I'm not sure I understand your first question but looking toward Mount Adams from the summit should be to the south-east. I'm only aware of one crater on the summit. Did you mean the sub-summits Point Success and Libery Cap? Here is a good panorama of the crater taken where the register is kept, just below the summit.

Happy New Year! We started the year right yesterday with a cold, windy, wet snowshoe.

Adam
Posted Jan 2, 2009 2:52 pm

lcarreauYou're right ...

lcarreau

Voted 10/10

Adams would be to the south-east. There's TWO craters on the summit; overlapping one another. The photo link you gave me is called the East Crater. The smaller West Crater is located on the opposite side of Columbia Crest, just above the Tahoma Glacier route. (The upper Tahoma Glacier flows between Liberty Cap & Point Success.)

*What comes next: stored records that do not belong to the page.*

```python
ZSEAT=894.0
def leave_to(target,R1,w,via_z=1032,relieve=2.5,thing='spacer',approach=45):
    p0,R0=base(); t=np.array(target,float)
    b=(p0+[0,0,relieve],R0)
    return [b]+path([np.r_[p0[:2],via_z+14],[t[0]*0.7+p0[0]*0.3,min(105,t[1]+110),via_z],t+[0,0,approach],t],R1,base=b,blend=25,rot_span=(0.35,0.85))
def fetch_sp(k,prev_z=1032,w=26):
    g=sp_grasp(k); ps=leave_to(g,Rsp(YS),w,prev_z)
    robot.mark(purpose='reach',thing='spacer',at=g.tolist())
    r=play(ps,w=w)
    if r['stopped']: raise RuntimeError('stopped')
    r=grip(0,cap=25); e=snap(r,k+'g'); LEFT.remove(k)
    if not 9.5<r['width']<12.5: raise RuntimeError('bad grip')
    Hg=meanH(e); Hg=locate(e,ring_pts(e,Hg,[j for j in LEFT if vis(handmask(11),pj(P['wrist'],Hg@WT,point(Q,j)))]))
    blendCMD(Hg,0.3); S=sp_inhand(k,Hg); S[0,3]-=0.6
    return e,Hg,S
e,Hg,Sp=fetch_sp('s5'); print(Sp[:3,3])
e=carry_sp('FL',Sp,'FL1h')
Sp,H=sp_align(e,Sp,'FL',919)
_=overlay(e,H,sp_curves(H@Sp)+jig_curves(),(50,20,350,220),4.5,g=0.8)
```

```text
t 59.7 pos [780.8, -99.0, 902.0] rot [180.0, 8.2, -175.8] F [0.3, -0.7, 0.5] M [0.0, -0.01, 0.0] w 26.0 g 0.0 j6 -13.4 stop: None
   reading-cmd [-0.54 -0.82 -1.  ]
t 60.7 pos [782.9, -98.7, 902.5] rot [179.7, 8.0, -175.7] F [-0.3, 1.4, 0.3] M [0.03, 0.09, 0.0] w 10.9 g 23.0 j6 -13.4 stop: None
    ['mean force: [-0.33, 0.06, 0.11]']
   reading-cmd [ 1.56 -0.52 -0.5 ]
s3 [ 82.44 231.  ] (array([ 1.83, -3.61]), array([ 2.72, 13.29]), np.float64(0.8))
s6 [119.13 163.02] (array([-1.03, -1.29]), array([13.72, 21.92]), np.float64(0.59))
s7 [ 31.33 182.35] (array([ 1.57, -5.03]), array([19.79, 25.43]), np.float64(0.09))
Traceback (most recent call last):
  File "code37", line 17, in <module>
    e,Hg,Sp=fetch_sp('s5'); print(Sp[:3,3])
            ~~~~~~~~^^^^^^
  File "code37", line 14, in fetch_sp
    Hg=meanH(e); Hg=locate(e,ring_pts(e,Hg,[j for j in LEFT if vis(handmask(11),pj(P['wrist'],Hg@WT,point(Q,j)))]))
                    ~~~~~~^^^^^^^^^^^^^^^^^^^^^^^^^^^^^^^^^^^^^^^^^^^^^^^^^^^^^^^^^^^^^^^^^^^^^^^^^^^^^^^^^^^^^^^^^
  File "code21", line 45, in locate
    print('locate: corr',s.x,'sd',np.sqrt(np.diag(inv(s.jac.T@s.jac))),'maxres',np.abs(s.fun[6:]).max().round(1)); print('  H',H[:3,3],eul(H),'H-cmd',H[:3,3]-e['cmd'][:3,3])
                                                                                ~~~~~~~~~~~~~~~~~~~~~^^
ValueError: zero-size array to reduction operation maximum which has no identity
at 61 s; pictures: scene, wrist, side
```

I'm seriously thinking about purchasing a GPS for 2009! CHEERS!!!
Posted Jan 2, 2009 3:52 pm

gimpilatorRe: You're right ...

gimpilator

Hasn't voted

We you learn something every day... That's really amazing. I've been on the summit three times now and never realized there was another crater right there. I enjoyed reading your article too, especially the part about the bird and the glove. I've noticed a number of cave entrances around the inside of the crater rim with steam coming out of them. I've even heard rumors of people going down there and swimming in a warm lake. But you wouldn't catch me going down there.

I just upgraded from the old ETrex Legend to a GPSMAP 60CSx and I'm really happy with it. Thanks for all the thought inspiring posts you have left me.